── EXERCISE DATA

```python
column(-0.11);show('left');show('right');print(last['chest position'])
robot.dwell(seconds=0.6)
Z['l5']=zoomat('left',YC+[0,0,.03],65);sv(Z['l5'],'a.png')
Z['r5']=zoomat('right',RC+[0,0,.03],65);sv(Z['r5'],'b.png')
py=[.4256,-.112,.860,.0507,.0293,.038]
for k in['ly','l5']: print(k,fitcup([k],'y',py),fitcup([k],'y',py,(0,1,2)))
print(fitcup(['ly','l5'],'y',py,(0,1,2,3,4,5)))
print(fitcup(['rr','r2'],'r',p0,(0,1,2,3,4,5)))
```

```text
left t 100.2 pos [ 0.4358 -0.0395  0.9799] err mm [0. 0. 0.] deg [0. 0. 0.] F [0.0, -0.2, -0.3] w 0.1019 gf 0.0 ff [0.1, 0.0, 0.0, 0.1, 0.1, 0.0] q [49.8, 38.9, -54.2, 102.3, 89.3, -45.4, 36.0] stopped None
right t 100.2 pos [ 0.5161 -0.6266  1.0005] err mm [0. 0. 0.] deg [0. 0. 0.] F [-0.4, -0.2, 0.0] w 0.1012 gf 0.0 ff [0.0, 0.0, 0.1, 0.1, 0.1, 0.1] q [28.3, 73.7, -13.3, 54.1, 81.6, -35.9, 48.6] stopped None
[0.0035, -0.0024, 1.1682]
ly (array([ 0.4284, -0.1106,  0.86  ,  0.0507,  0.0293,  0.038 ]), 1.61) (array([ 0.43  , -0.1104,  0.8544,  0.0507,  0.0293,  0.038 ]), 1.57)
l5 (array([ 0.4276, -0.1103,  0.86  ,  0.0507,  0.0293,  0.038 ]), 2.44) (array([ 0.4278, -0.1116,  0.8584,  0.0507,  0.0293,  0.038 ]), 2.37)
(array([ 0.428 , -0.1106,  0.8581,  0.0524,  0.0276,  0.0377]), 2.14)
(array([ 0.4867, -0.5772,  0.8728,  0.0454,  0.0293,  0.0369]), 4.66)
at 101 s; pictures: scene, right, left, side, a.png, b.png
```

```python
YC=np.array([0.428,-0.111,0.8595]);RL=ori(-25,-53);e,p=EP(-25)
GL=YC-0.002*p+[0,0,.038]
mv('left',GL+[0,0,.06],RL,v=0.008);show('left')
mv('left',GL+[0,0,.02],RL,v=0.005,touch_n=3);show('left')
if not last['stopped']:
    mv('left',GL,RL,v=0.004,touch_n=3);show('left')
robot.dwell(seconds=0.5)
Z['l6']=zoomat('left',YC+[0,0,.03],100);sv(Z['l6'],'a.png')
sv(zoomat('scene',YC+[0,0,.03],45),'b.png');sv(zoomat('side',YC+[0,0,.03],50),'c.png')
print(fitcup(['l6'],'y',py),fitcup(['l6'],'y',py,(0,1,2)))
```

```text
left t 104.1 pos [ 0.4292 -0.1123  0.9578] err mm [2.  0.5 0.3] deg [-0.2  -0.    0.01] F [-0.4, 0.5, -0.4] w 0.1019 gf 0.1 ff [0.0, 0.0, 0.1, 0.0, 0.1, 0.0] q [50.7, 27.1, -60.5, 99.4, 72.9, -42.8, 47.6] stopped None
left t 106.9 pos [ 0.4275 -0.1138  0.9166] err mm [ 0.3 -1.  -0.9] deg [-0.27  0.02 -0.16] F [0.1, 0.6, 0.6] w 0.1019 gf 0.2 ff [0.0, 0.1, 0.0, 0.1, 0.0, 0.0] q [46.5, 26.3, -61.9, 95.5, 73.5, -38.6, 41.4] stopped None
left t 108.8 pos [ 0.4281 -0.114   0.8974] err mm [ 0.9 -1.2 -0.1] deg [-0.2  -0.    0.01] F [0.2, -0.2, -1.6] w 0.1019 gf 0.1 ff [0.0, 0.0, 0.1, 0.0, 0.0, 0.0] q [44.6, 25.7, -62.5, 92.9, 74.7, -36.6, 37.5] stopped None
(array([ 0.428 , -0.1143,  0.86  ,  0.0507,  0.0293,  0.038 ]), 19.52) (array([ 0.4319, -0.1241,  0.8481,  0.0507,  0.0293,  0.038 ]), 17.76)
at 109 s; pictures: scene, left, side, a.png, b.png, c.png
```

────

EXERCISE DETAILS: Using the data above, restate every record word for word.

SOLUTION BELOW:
```python
column(-0.11);show('left');show('right');print(last['chest position'])
robot.dwell(seconds=0.6)
Z['l5']=zoomat('left',YC+[0,0,.03],65);sv(Z['l5'],'a.png')
Z['r5']=zoomat('right',RC+[0,0,.03],65);sv(Z['r5'],'b.png')
py=[.4256,-.112,.860,.0507,.0293,.038]
for k in['ly','l5']: print(k,fitcup([k],'y',py),fitcup([k],'y',py,(0,1,2)))
print(fitcup(['ly','l5'],'y',py,(0,1,2,3,4,5)))
print(fitcup(['rr','r2'],'r',p0,(0,1,2,3,4,5)))
```

```text
left t 100.2 pos [ 0.4358 -0.0395  0.9799] err mm [0. 0. 0.] deg [0. 0. 0.] F [0.0, -0.2, -0.3] w 0.1019 gf 0.0 ff [0.1, 0.0, 0.0, 0.1, 0.1, 0.0] q [49.8, 38.9, -54.2, 102.3, 89.3, -45.4, 36.0] stopped None
right t 100.2 pos [ 0.5161 -0.6266  1.0005] err mm [0. 0. 0.] deg [0. 0. 0.] F [-0.4, -0.2, 0.0] w 0.1012 gf 0.0 ff [0.0, 0.0, 0.1, 0.1, 0.1, 0.1] q [28.3, 73.7, -13.3, 54.1, 81.6, -35.9, 48.6] stopped None
[0.0035, -0.0024, 1.1682]
ly (array([ 0.4284, -0.1106,  0.86  ,  0.0507,  0.0293,  0.038 ]), 1.61) (array([ 0.43  , -0.1104,  0.8544,  0.0507,  0.0293,  0.038 ]), 1.57)
l5 (array([ 0.4276, -0.1103,  0.86  ,  0.0507,  0.0293,  0.038 ]), 2.44) (array([ 0.4278, -0.1116,  0.8584,  0.0507,  0.0293,  0.038 ]), 2.37)
(array([ 0.428 , -0.1106,  0.8581,  0.0524,  0.0276,  0.0377]), 2.14)
(array([ 0.4867, -0.5772,  0.8728,  0.0454,  0.0293,  0.0369]), 4.66)
at 101 s; pictures: scene, right, left, side, a.png, b.png
```

```python
YC=np.array([0.428,-0.111,0.8595]);RL=ori(-25,-53);e,p=EP(-25)
GL=YC-0.002*p+[0,0,.038]
mv('left',GL+[0,0,.06],RL,v=0.008);show('left')
mv('left',GL+[0,0,.02],RL,v=0.005,touch_n=3);show('left')
if not last['stopped']:
    mv('left',GL,RL,v=0.004,touch_n=3);show('left')
robot.dwell(seconds=0.5)
Z['l6']=zoomat('left',YC+[0,0,.03],100);sv(Z['l6'],'a.png')
sv(zoomat('scene',YC+[0,0,.03],45),'b.png');sv(zoomat('side',YC+[0,0,.03],50),'c.png')
print(fitcup(['l6'],'y',py),fitcup(['l6'],'y',py,(0,1,2)))
```

```text
left t 104.1 pos [ 0.4292 -0.1123  0.9578] err mm [2.  0.5 0.3] deg [-0.2  -0.    0.01] F [-0.4, 0.5, -0.4] w 0.1019 gf 0.1 ff [0.0, 0.0, 0.1, 0.0, 0.1, 0.0] q [50.7, 27.1, -60.5, 99.4, 72.9, -42.8, 47.6] stopped None
left t 106.9 pos [ 0.4275 -0.1138  0.9166] err mm [ 0.3 -1.  -0.9] deg [-0.27  0.02 -0.16] F [0.1, 0.6, 0.6] w 0.1019 gf 0.2 ff [0.0, 0.1, 0.0, 0.1, 0.0, 0.0] q [46.5, 26.3, -61.9, 95.5, 73.5, -38.6, 41.4] stopped None
left t 108.8 pos [ 0.4281 -0.114   0.8974] err mm [ 0.9 -1.2 -0.1] deg [-0.2  -0.    0.01] F [0.2, -0.2, -1.6] w 0.1019 gf 0.1 ff [0.0, 0.0, 0.1, 0.0, 0.0, 0.0] q [44.6, 25.7, -62.5, 92.9, 74.7, -36.6, 37.5] stopped None
(array([ 0.428 , -0.1143,  0.86  ,  0.0507,  0.0293,  0.038 ]), 19.52) (array([ 0.4319, -0.1241,  0.8481,  0.0507,  0.0293,  0.038 ]), 17.76)
at 109 s; pictures: scene, left, side, a.png, b.png, c.png
```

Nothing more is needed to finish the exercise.